The right window in Figure 4, marked "Search Wizard," illustrates the co-occurrence lists.[6] Unlike the subject classifications, which are generated by professional librarians, these are automatically generated directly from the document content. The automatic generation employs co-occurrence analysis, which records how often a term occurs within the same sentence as another. The list of terms in the figure thus reflects terms that appear frequently with deductive databases. The concept graph, which relates term co-occurrence, is the collection of all lists. This approach is based on document content, rather than structure. Thus even in domains where the materials are unstructured, such as the Net, it captures more of the underlying concept semantics.

Stateful gateways and distributed repositories

To implement complete search sessions, we need techniques for providing state information within the Web. The Web is essentially stateless, with each transaction fetching a document, then stopping. Complete searching requires levels of stateful gateways to provide session history. First, each individual CGI-style gateway must maintain the state of the requests made to each server. Next, a higher level gateway must route queries to the appropriate servers and route results back to the appropriate clients. Finally, a search history must be kept for each user to record the session requests to each gateway. This function logically belongs in the client, which is where it is placed in our current design. However, it could potentially exist in any combination of client, server, or gateway depending on their functionalities.

Our distributed repositories prototype implements the levels of stateful gateways across a variety of protocols. The primary testbed search is an Open Text engine, with a custom protocol built on sockets. We implemented suggestion indexes using a Microsoft SQL engine. The SGML documents themselves reside in files accessed by an HTTP server. The interfaces to external search engines, such as the on-line catalog, follow the Z39.50 protocol. We even have an initial publisher repository, the experimental American Astronomical Society (AAS) server, connected via the CNIDR (Center for Network Information Discovery and Retrieval) Z39.50 software to test distributed respository protocols.

Our DLI project is providing major input to the next-generation server that NCSA is building. The server will move from a WWW document server using HTTP to a distributed repository host using multiple protocols. The server version 2.0, due the summer of 1996, will feature a modular protocol design and integrated security. We will later incorporate the work on stateful gateways into the server on the output end. The input end will incorporate the work on collection development. Thus the new server will eventually support session history and metadata checking. Later versions will also support security measures such as token passing, which our economic charging trials involving the NetBill software from the Carnegie Mellon DLI project will use.

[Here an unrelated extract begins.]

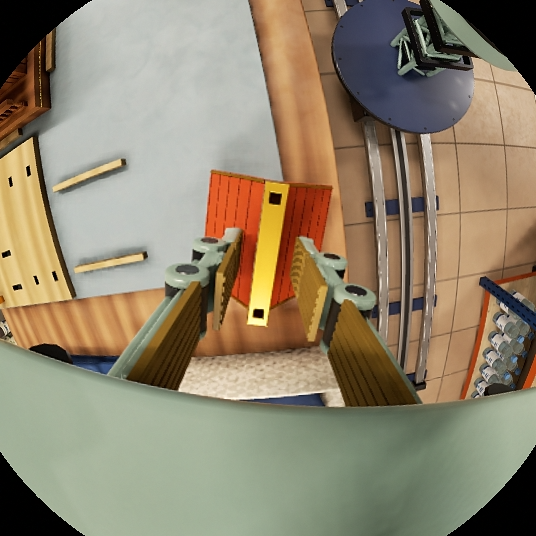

We expect that during the course of the DLI project many of our publisher partners will create their own repositories. This will help the testbed evolve into a multiple-view reference system to distributed repositories. The repository management package will let other organizations and individuals make their organized collections searchable via a multiple-view interface.

Semantic federation across repositories (research)

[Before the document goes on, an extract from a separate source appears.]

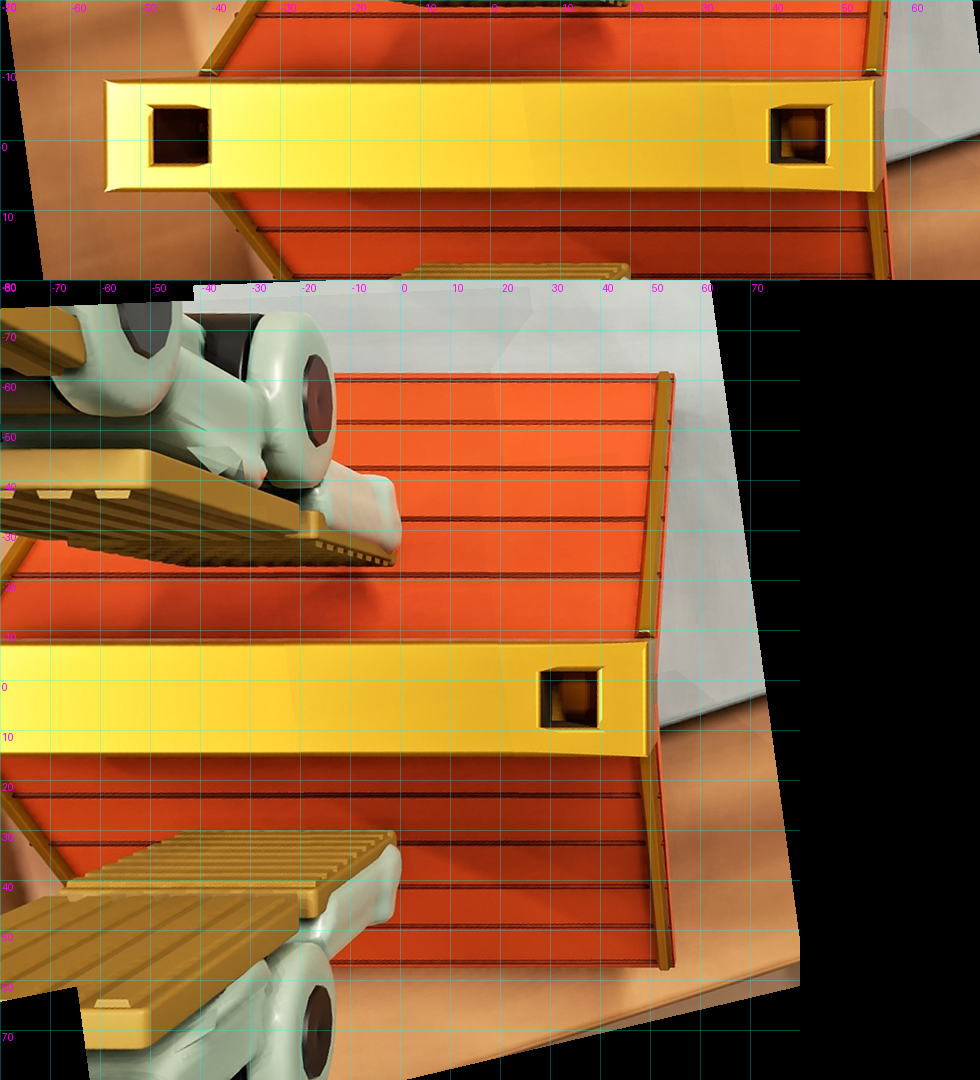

The holy grail of information retrieval has always been deep semantics across heterogeneous sources. This is clearly expressed in the recent report[7] on the research agenda for digital libraries from a workshop sponsored by the Information Infrastructure Technology and Applications (IITA) committee (the primary technical committee for setting National Information Infrastructure (NII) directions for federal government R&D investment). The report said that "deep semantic interoperability is the grand challenge for digital libraries." At its base, information retrieval technology matches terms specified by the user to terms occurring in documents in a digital collection. This term-matching is most effective when specialists access materials in their own subject area with precise terminology.

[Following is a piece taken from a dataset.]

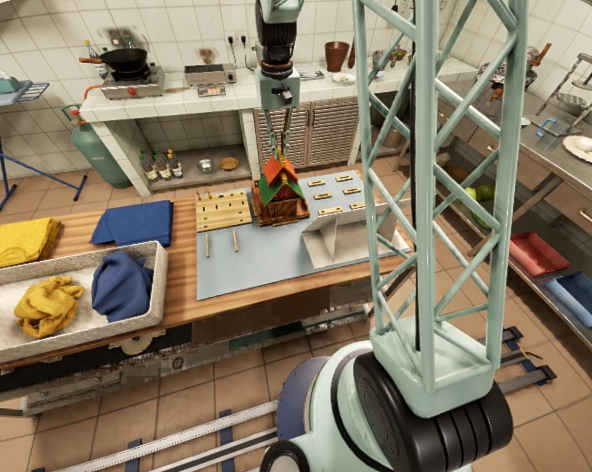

Concept spaces for scalable semantic retrieval

Broadening access requires different techniques to extend effective support to nonspecialists or specialists working outside their area of expertise. Specialists in even a closely related subject area usually cannot find relevant materials using current information systems. They know the concepts, but not the right terms. Artificial intelligence and natural-language approaches that parse deep document structure to deduce semantics are usually effective only in narrow subject domains. The broad subject domains in our testbed in particular and the Net in general call for a different approach.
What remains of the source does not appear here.